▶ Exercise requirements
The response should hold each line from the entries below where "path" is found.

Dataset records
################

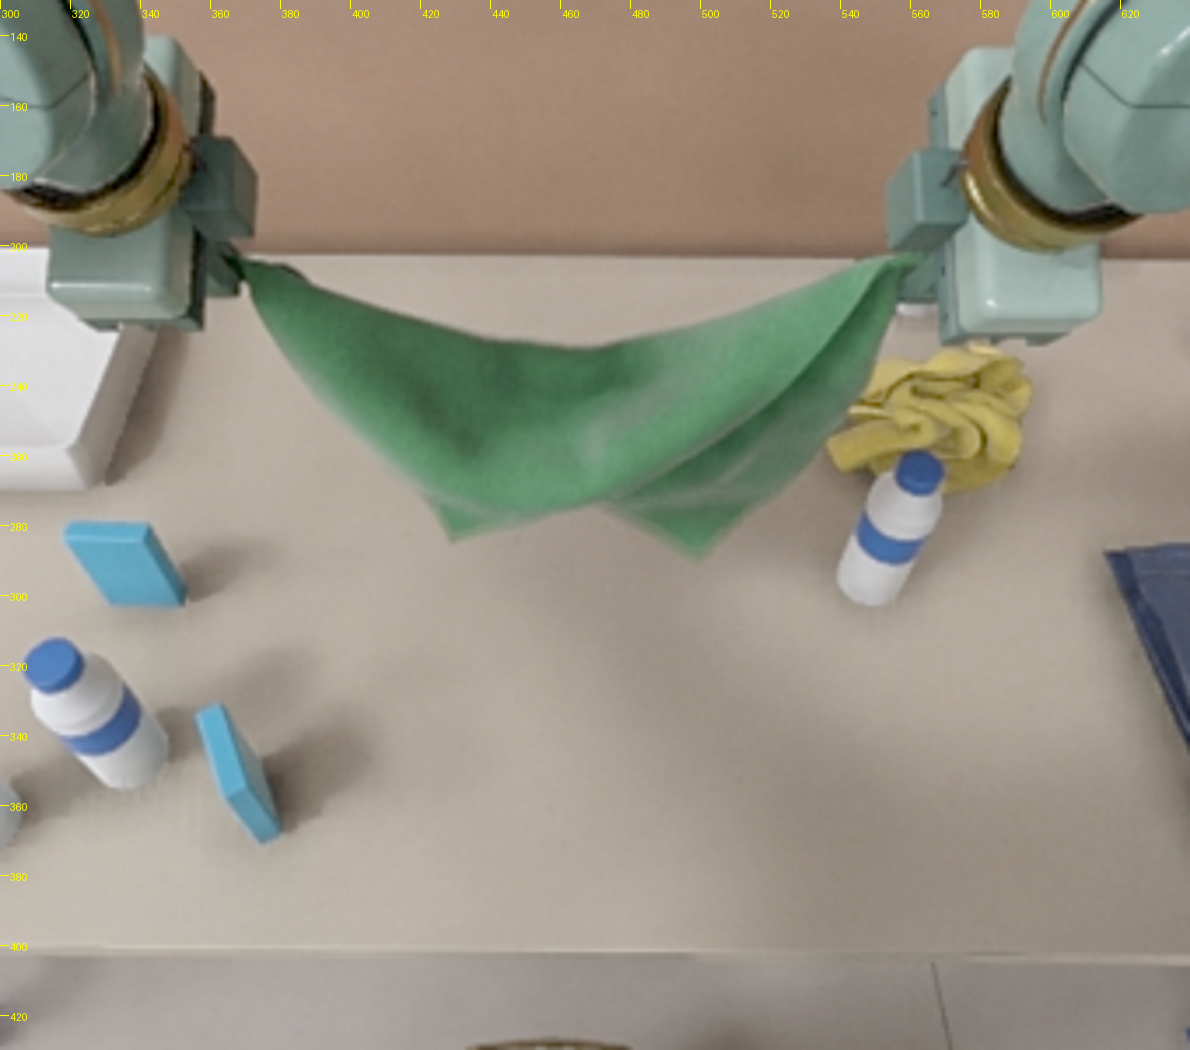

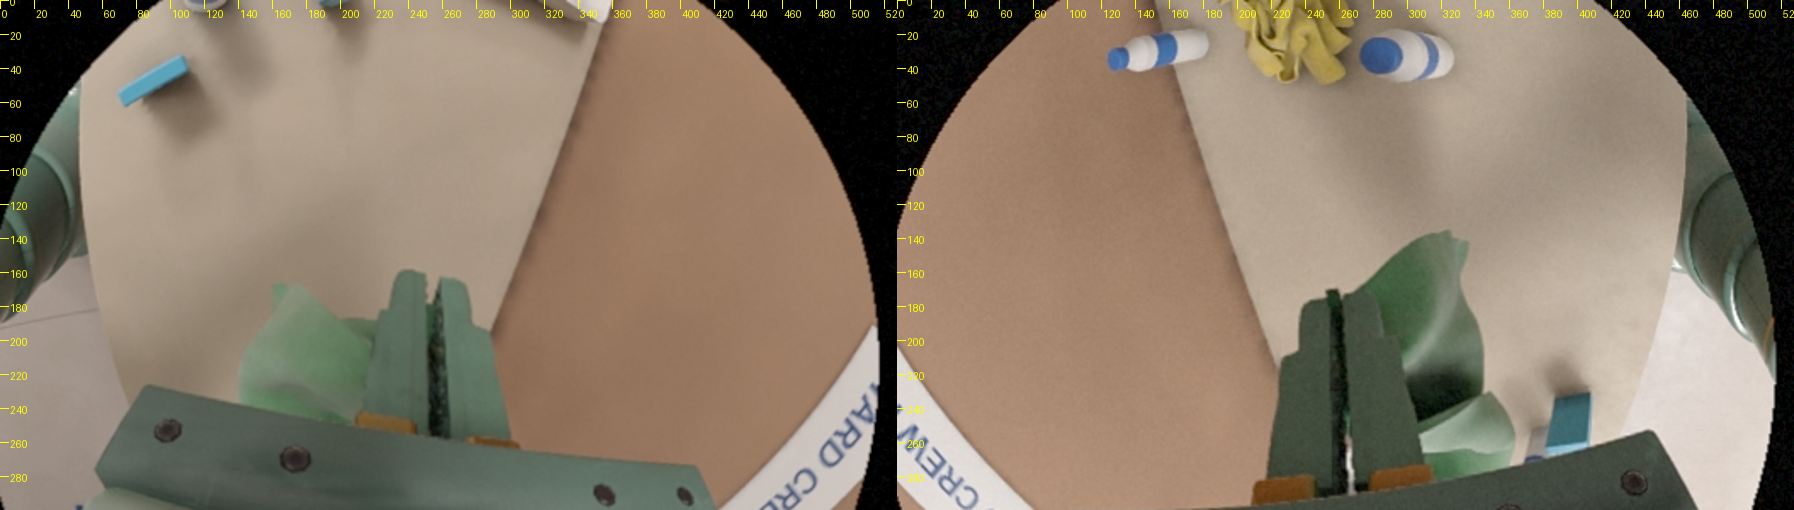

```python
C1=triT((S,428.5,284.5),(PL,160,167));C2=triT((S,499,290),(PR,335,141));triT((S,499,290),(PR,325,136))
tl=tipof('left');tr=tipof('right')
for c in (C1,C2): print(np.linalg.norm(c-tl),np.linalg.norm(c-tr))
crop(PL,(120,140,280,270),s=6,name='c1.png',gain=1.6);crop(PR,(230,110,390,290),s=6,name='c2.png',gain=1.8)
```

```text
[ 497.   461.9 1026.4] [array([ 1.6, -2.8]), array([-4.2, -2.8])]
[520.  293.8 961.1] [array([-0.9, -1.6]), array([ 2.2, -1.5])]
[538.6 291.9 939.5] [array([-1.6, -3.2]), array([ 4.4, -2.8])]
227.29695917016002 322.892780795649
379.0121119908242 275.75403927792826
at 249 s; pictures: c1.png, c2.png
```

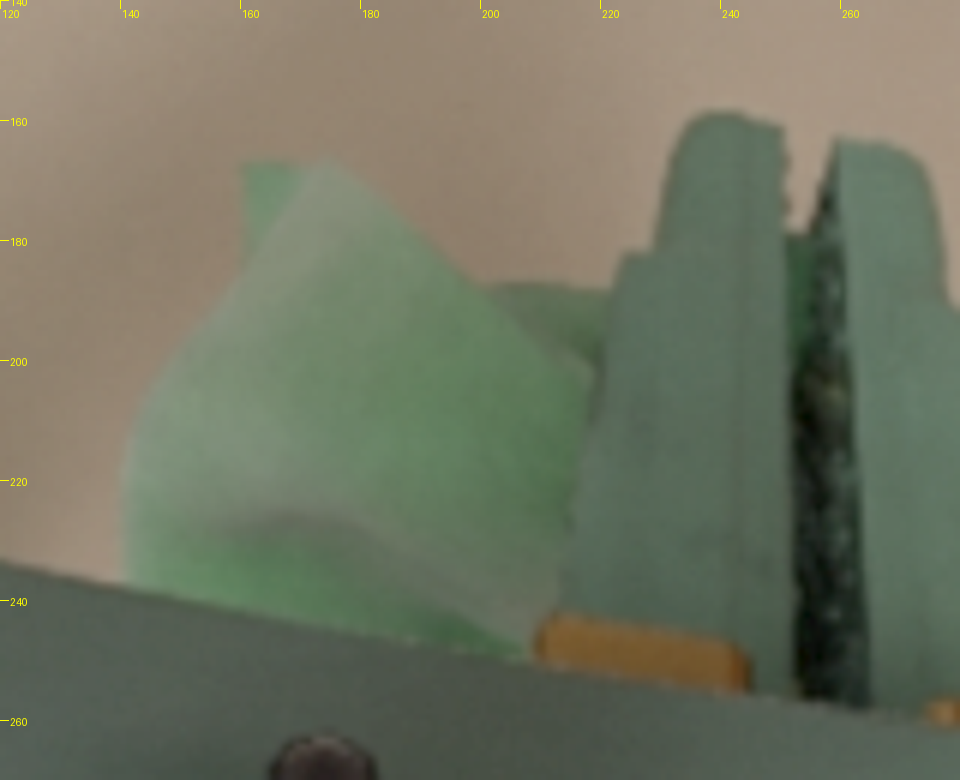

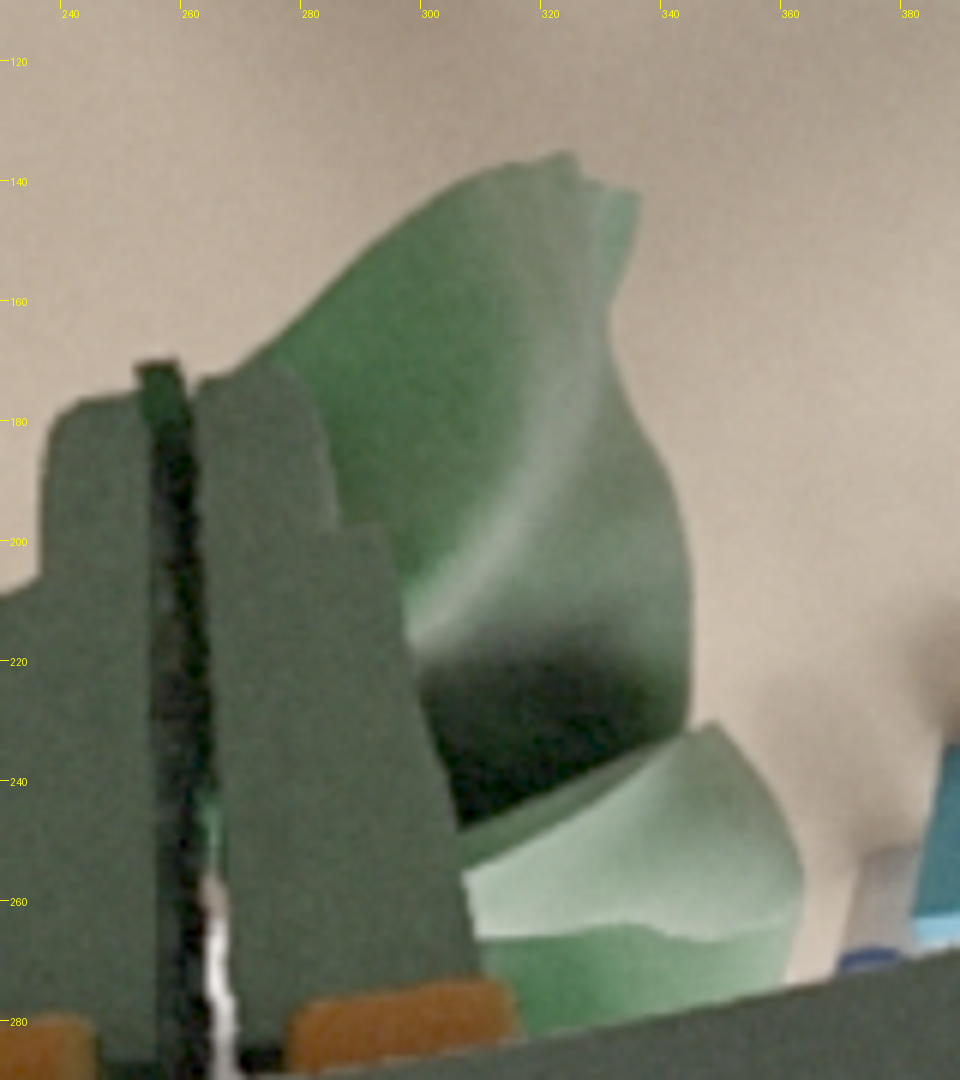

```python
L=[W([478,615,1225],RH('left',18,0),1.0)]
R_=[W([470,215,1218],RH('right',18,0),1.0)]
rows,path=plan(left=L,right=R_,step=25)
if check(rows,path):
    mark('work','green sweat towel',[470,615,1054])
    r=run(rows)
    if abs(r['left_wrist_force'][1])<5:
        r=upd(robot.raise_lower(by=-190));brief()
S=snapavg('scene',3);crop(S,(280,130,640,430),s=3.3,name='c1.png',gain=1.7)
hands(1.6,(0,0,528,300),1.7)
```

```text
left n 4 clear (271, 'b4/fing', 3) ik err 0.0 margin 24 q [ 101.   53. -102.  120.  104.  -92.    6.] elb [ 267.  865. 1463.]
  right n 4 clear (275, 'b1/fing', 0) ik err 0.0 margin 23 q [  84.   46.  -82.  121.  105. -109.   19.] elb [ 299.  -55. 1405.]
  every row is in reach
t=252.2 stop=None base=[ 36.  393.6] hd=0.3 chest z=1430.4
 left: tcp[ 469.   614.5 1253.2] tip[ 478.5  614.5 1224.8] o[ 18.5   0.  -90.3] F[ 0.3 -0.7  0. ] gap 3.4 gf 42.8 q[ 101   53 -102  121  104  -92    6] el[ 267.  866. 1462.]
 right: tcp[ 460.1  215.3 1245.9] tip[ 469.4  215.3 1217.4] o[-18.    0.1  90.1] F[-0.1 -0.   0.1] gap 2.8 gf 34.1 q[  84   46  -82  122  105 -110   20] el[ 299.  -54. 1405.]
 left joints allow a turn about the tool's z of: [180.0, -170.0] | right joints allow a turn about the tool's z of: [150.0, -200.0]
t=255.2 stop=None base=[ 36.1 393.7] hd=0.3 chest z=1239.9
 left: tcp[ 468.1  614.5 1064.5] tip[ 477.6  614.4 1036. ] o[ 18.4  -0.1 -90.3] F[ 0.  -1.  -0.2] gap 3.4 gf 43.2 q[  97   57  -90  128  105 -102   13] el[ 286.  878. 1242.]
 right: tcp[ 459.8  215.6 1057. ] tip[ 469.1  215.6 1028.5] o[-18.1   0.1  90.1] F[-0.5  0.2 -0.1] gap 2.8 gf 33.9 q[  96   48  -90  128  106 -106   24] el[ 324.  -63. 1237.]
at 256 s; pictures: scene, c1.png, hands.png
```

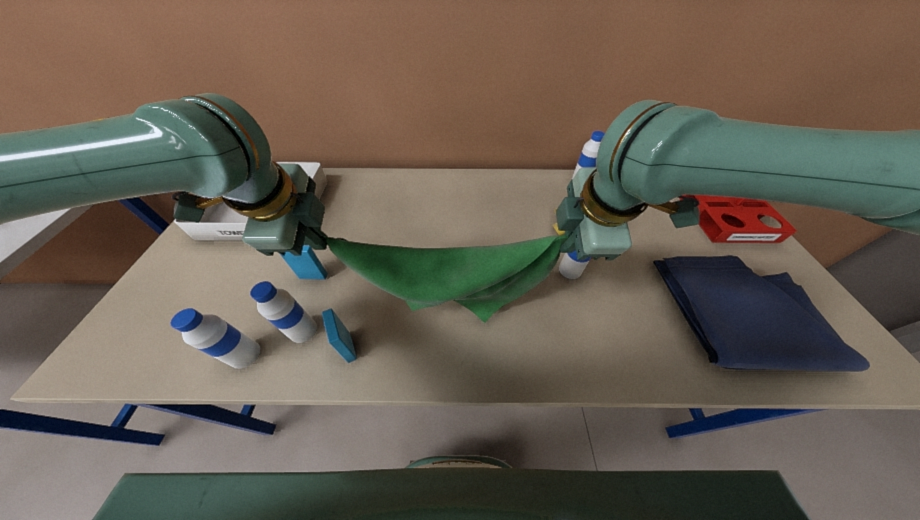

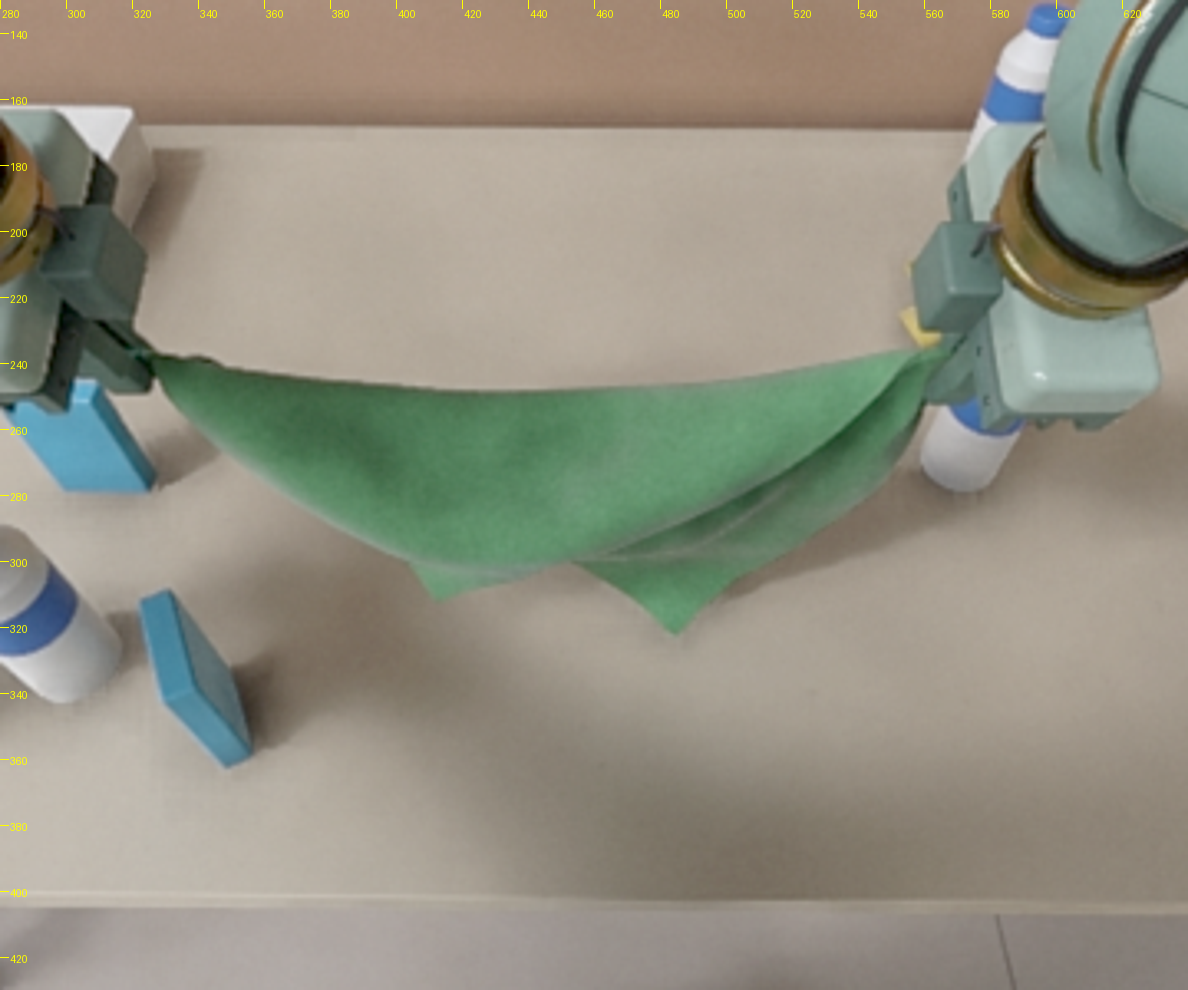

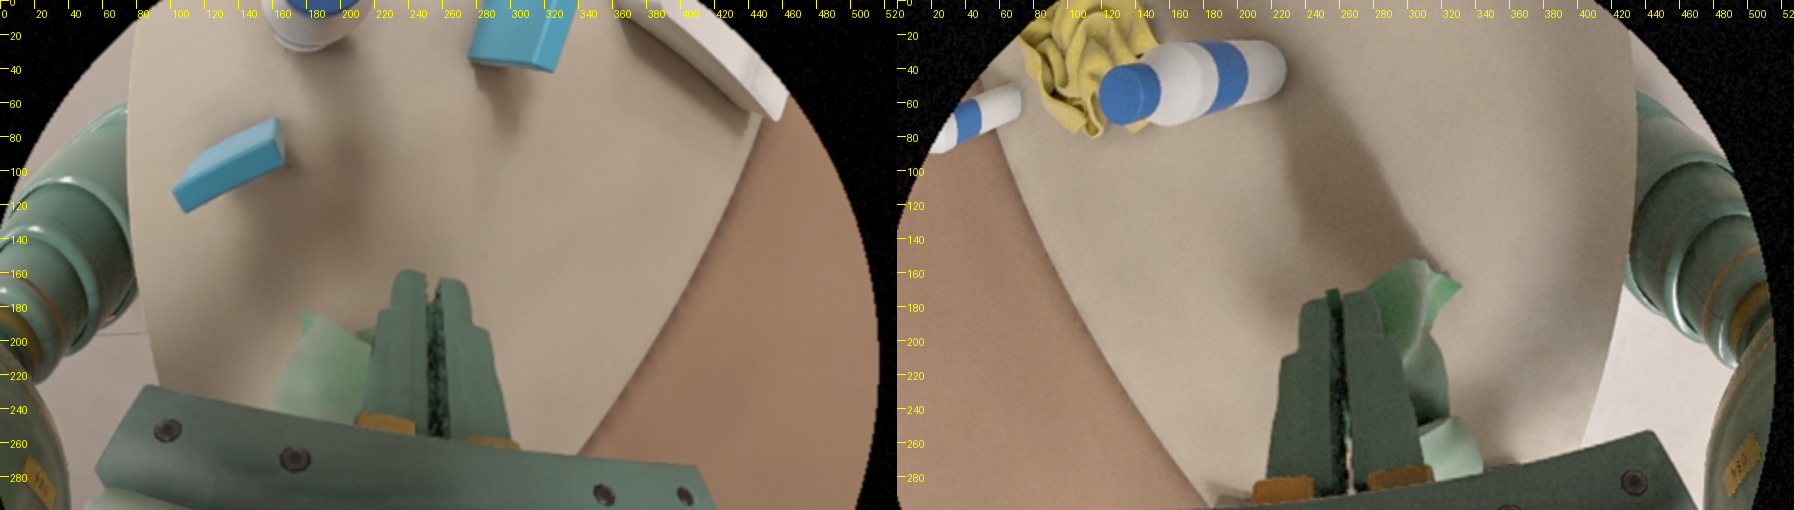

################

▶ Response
rows,path=plan(left=L,right=R_,step=25)
if check(rows,path):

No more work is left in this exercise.